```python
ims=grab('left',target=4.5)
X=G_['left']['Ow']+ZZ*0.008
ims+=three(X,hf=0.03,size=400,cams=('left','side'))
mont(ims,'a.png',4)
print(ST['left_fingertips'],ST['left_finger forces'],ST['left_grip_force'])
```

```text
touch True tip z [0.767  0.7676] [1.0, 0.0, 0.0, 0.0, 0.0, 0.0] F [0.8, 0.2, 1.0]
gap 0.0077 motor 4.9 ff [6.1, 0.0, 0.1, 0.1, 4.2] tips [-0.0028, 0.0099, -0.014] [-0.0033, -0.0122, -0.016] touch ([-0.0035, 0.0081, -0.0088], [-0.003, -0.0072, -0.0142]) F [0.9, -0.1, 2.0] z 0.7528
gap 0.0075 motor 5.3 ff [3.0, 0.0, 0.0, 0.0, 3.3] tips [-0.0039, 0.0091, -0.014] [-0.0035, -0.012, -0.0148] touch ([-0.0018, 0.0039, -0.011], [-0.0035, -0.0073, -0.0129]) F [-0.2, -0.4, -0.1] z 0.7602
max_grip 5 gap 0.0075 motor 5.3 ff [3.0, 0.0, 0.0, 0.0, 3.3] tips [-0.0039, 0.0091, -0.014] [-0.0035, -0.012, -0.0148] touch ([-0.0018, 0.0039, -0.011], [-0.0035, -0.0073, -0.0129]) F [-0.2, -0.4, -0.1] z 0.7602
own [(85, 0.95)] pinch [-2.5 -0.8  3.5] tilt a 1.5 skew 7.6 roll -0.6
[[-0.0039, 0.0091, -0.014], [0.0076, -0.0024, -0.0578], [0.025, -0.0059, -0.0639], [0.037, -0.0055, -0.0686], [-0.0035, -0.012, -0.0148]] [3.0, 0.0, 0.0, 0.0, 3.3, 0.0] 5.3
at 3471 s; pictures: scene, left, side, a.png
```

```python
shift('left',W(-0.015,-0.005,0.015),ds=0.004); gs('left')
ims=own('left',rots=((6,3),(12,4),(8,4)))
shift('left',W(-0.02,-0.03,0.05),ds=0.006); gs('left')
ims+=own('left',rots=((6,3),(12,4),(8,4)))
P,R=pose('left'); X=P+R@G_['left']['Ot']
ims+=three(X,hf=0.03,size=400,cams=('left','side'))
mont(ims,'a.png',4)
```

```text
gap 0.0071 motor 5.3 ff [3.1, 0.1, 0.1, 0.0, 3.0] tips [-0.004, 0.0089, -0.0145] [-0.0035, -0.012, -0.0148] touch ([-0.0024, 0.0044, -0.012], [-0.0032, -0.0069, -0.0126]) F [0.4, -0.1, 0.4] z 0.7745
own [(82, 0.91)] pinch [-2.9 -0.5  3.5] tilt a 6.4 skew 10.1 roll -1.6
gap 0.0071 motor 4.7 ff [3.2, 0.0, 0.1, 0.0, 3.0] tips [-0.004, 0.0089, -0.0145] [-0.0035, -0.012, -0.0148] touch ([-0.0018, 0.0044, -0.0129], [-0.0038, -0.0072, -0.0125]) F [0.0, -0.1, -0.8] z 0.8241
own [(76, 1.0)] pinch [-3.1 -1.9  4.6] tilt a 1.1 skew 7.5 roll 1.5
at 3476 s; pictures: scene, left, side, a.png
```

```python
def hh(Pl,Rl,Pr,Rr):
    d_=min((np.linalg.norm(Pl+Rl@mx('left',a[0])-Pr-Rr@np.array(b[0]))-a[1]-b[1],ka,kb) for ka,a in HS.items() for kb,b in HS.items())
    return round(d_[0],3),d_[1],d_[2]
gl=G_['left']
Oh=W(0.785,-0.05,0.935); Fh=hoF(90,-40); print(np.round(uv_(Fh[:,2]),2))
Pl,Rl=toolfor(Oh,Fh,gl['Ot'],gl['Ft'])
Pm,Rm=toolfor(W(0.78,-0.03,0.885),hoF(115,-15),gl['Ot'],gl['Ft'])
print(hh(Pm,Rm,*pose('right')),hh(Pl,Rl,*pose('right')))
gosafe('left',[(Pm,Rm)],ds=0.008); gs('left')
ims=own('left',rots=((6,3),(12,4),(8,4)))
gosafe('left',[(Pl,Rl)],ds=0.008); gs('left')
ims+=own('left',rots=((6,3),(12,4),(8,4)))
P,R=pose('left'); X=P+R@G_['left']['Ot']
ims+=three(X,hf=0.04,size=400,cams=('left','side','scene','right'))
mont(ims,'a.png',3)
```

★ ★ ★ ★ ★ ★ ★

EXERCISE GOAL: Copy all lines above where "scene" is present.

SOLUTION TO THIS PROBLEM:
at 3471 s; pictures: scene, left, side, a.png
at 3476 s; pictures: scene, left, side, a.png
ims+=three(X,hf=0.04,size=400,cams=('left','side','scene','right'))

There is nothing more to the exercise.